FlashMD: long-stride, universal prediction of molecular dynamics
This work addresses the time-scale limitation in molecular dynamics for researchers in computational chemistry and materials science, representing a novel method for a known bottleneck rather than an incremental improvement.
The authors tackled the problem of molecular dynamics simulations being constrained to minuscule time steps due to fast atomic motion, and developed FlashMD to predict atomic evolution over strides one to two orders of magnitude longer, enabling simulations to reach longer time scales needed for modeling microscopic processes.

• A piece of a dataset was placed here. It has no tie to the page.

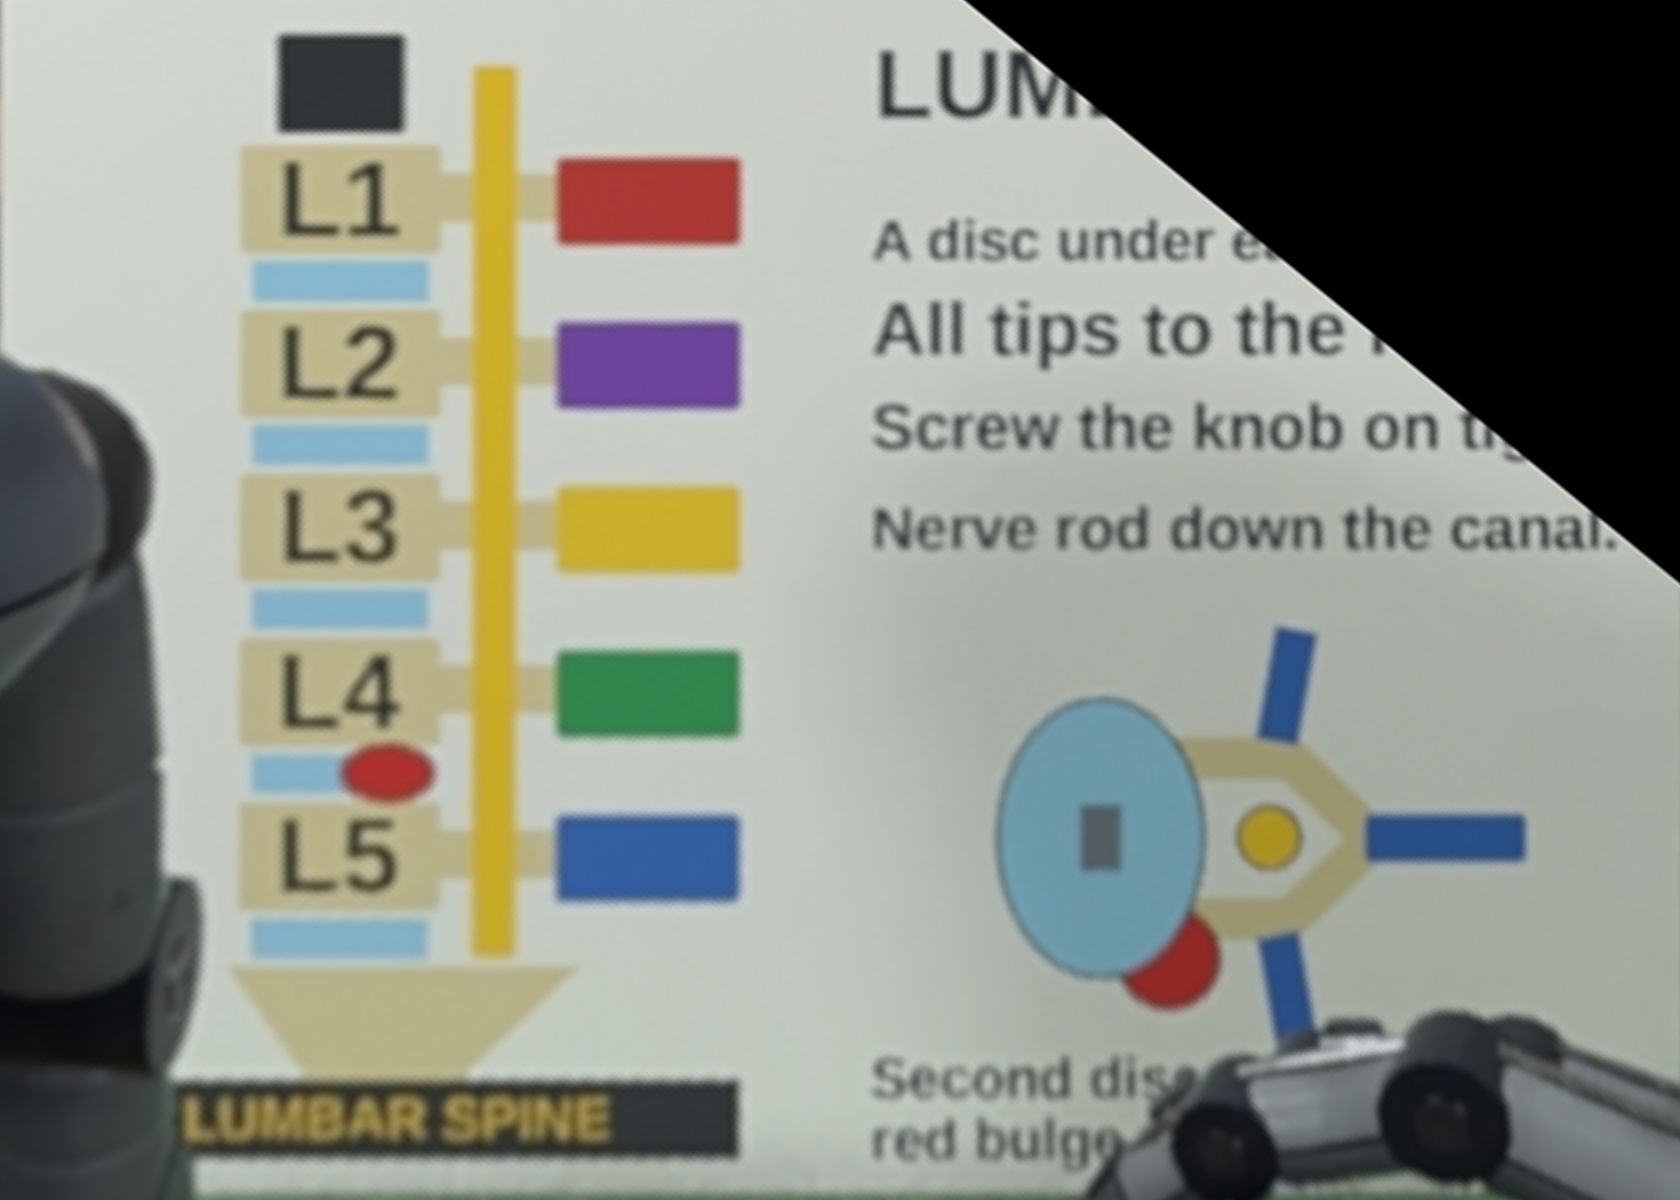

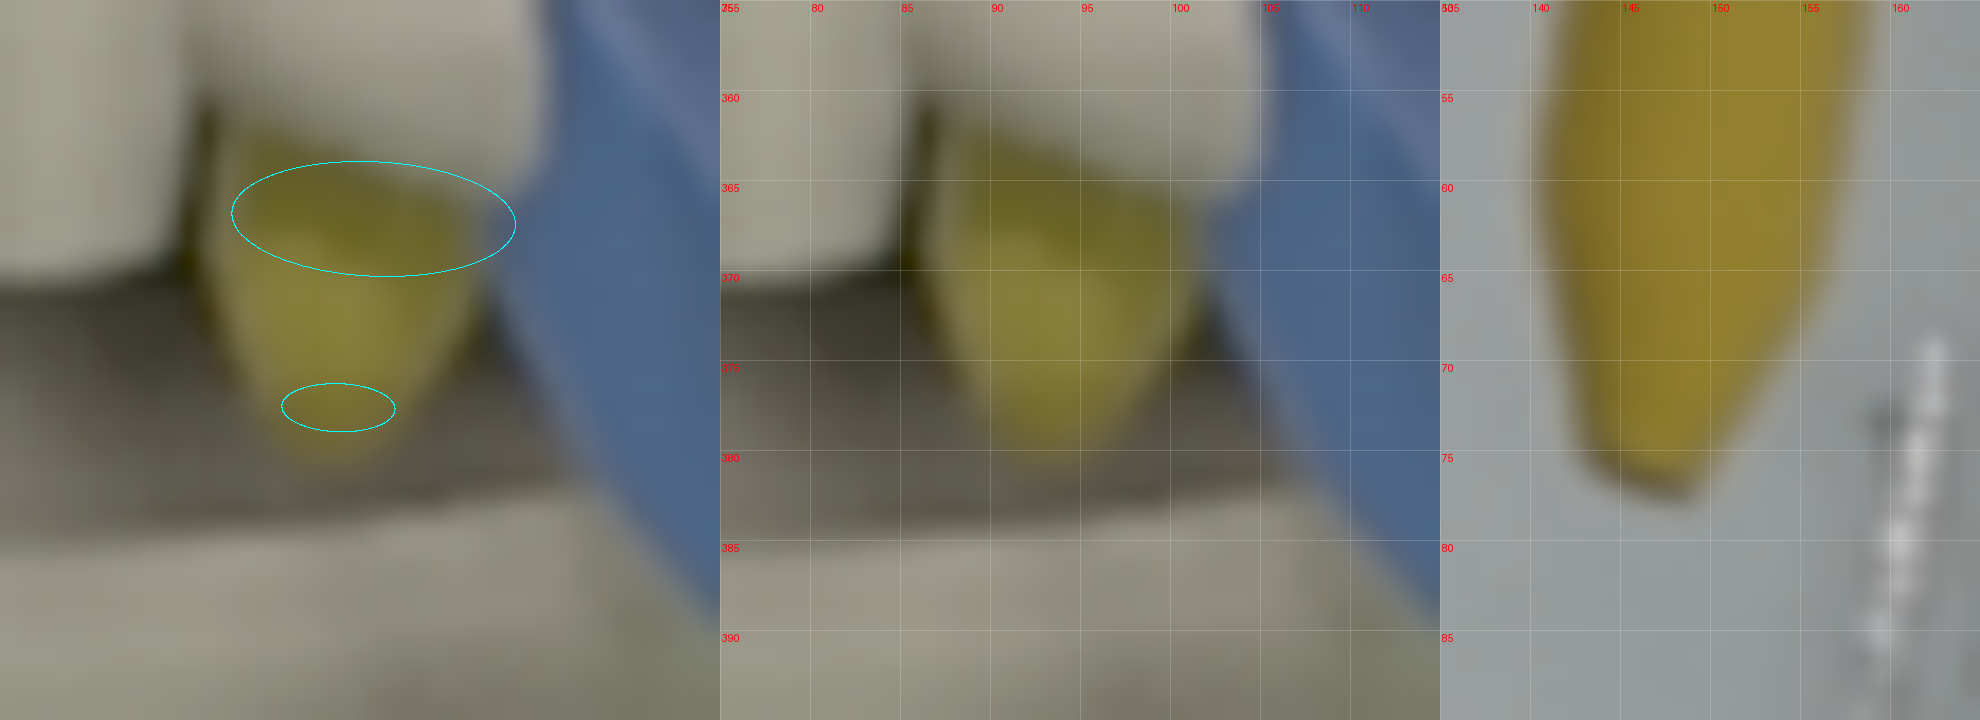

Molecular dynamics (MD) provides insights into atomic-scale processes by integrating over time the equations that describe the motion of atoms under the action of interatomic forces. Machine learning models have substantially accelerated MD by providing inexpensive predictions of the forces, but they remain constrained to minuscule time integration steps, which are required by the fast time scale of atomic motion. In this work, we propose FlashMD, a method to predict the evolution of positions and momenta over strides that are between one and two orders of magnitude longer than typical MD time steps. We incorporate considerations on the mathematical and physical properties of Hamiltonian dynamics in the architecture, generalize the approach to allow the simulation of any thermodynamic ensemble, and carefully assess the possible failure modes of such a long-stride MD approach. We validate FlashMD's accuracy in reproducing equilibrium and time-dependent properties, using both system-specific and general-purpose models, extending the ability of MD simulation to reach the long time scales needed to model microscopic processes of high scientific and technological relevance.